High strength-ductility synergy in a laser welded dissimilar joint of CrCoNi medium-entropy alloy and stainless steel

CrCoNi medium-entropy alloy (MEA) and its welded joints has great potential applications in engineering structures since they present superior ultimate tensile strength (UTS) and ductility. However, the mechanical performance of the welded joints of CrCoNi and traditional metal alloys remains mysterious. Here, we applied laser welding to join CrCoNi and stainless steel (SS) 301L to achieve a dissimilar MEA-SS301L joint and investigated its microstructure evolution and mechanical properties.
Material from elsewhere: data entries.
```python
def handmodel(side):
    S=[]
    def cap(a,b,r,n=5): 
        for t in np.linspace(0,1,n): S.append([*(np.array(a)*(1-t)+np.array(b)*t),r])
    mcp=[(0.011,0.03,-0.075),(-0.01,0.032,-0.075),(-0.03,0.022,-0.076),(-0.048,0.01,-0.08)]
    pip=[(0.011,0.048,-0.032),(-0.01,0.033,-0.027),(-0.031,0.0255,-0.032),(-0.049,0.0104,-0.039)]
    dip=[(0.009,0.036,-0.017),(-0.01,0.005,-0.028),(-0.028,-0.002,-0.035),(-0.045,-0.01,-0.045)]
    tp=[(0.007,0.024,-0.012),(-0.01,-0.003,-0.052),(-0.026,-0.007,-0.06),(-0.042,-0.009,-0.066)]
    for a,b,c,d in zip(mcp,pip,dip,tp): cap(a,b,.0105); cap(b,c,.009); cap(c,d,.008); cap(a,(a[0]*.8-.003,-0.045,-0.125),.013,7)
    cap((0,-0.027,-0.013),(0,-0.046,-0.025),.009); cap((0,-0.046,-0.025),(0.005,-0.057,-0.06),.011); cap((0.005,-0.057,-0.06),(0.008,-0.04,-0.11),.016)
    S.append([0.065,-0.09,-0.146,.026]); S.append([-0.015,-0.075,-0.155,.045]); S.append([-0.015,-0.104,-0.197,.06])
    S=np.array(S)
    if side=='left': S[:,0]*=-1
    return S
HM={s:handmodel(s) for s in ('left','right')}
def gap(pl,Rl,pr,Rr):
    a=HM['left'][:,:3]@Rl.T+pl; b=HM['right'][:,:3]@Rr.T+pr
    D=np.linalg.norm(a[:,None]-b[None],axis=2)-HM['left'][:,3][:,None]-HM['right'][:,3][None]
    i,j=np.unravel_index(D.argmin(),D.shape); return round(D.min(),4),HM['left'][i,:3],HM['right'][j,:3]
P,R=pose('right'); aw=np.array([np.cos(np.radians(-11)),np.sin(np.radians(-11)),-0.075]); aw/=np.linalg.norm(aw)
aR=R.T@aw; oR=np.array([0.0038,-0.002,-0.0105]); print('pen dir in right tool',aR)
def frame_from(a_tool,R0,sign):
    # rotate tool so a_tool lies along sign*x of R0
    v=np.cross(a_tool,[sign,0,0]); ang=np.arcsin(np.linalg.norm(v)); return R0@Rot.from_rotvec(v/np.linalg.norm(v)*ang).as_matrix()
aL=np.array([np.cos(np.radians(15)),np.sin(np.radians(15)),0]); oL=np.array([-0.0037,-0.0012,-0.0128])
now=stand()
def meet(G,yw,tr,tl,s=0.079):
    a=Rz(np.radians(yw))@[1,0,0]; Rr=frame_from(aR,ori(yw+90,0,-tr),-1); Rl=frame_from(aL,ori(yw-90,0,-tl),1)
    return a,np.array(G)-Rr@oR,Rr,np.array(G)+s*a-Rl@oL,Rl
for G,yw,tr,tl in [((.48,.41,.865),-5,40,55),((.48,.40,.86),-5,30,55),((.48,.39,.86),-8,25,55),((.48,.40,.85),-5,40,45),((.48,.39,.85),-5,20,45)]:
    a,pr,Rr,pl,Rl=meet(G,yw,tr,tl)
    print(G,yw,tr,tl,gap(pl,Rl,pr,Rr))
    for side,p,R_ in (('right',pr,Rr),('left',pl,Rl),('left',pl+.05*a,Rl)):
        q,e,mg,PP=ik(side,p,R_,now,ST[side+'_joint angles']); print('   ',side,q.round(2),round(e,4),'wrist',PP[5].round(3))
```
The fusion zone becomes a face-centered cubic single-phase non-equiatomic FeCrCoNi high-entropy alloy (HEA). Its UTS and ductility is 482 MPa and 46% at 300K, respectively; and is respectively enhanced to 791 MPa and 59% at 77K. Our dissimilar joint displays a strength-ductility synergy that exceeds that of all other dissimilar HEA joints and most similar HEA joints. Electron backscattered diffraction, transmission electron microscopy and molecular dynamics simulation uncover that extensive dislocation activities, stacking fault networks, deformation twins, and interactivity between dislocations and twin boundaries are the origin of this high strength-ductility synergy in our joint.